One way of interpreting the change in Black voter participation after the passage of the VRA was that it was successfully doing its job, but in Roberts’ view, the statistics told a different story: that the racism the VRA was meant to ameliorate was over. The list of counties and states that had to seek approval from the federal government for elections-related laws was “based on decades-old data and eradicated practices,” he wrote. “There is no longer such a disparity.” As demonstrated in Shelby County, Roberts has a deep misunderstanding about racism in the South—one belied by almost every facet of life in the Black Belt.

In Merrill, the Alabama Black Legislative Caucus submitted an amicus brief showing that white antagonism to Black political power has persisted since the state’s earliest days, particularly in the Black Belt. In 1865, the state legislature passed Black Codes, laws that facilitated the arbitrary incarceration of freed Black people and the subsequent exploitation of their labor. The federal government had to force the state to allow Black people to participate in the post-Civil War state constitutional convention. In 1868, the legislature passed a constitution that recognized the 14th Amendment, forced by Congress to do so in order to rejoin the United States. But in 1875, Alabama passed a regressive state constitution that defunded public education, mandated racial segregation in schools, and allowed for the levying of discriminatory poll taxes.

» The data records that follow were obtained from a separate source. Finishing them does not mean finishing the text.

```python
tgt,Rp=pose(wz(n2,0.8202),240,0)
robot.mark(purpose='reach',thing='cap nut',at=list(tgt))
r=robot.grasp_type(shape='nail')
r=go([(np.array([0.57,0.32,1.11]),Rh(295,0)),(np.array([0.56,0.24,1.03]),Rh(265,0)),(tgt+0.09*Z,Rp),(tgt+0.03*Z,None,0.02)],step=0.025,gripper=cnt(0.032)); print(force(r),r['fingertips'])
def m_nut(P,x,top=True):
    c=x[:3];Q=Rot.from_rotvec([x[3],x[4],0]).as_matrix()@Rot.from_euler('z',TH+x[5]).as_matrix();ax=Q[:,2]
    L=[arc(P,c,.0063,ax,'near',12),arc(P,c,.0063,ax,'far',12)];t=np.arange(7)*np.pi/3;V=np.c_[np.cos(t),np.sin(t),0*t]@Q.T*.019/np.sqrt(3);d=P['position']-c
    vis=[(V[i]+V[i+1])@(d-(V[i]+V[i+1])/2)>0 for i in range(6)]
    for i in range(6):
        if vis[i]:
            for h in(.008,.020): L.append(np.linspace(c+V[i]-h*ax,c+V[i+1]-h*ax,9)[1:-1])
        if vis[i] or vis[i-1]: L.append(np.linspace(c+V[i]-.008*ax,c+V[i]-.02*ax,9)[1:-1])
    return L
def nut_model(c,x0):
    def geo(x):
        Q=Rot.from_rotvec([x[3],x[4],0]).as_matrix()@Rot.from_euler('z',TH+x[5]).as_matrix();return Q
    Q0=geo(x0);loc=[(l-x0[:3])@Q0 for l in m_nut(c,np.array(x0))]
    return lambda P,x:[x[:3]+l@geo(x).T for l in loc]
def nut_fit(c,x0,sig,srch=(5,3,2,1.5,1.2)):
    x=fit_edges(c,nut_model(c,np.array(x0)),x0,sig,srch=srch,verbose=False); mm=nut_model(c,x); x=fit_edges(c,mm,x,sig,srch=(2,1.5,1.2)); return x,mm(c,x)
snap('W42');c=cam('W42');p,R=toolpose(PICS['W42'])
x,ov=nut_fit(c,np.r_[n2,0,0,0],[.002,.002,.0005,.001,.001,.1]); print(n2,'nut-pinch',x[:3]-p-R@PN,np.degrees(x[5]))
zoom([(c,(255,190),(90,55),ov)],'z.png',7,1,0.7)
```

More than 130 years later, contemporary state politics bear out this legacy of segregation in both attitudes and practices. In a 2010 recording cited in the brief, Alabama senators and influential legislative allies admitted to wanting to defeat a referendum on electronic bingo partly because they believed it would prompt high Black voter turnout. “Just keep in mind if [a pro-gambling] bill passes and we have a referendum in November, every Black in this state will be bused to the polls. And that ain’t gonna help,” one political ally said. Another suggested that Black voters would be lured to the polls by “free food.” It was only last year that a majority of voters cast ballots in favor of redrafting the state constitution to eliminate passages like the one mandating racial segregation in schools. 

“Alabama’s historical commitment to racial hierarchy still defines its contemporary political culture,” the brief says, quoting the book Deep Roots: How Slavery Still Shapes Southern Politics. “There is no reason to expect that culture to change of its own accord.”

The Alabamian members of the Black Legislative Caucus reported their own experiences enduring the legacy of racism in state politics. In the brief, they note routine “racist commentary and disrespectful behavior—such as refusal to recognize their right to speak during debate on proposed legislation implicating the constitutional rights of Black protestors—during the course of their duties.” The legislature is almost exclusively composed of Black Democrats and White Republicans. And over the last decade, the number of Black state legislators has decreased 23 percent, even though the state’s Black population has increased more than any other racial group over the same time period. If there were one place that proves why prohibiting racially discriminatory election processes remains necessary, it just might be Alabama’s Black Belt. 

Nevertheless, the conservative justices have given many indications that they believe racism is over. Almost a decade ago, in Shelby County, Roberts insisted that the racial hierarchy of the South was no longer in existence. None of this bodes well for whether the justices will accept the role of white supremacy in Alabama’s electoral process.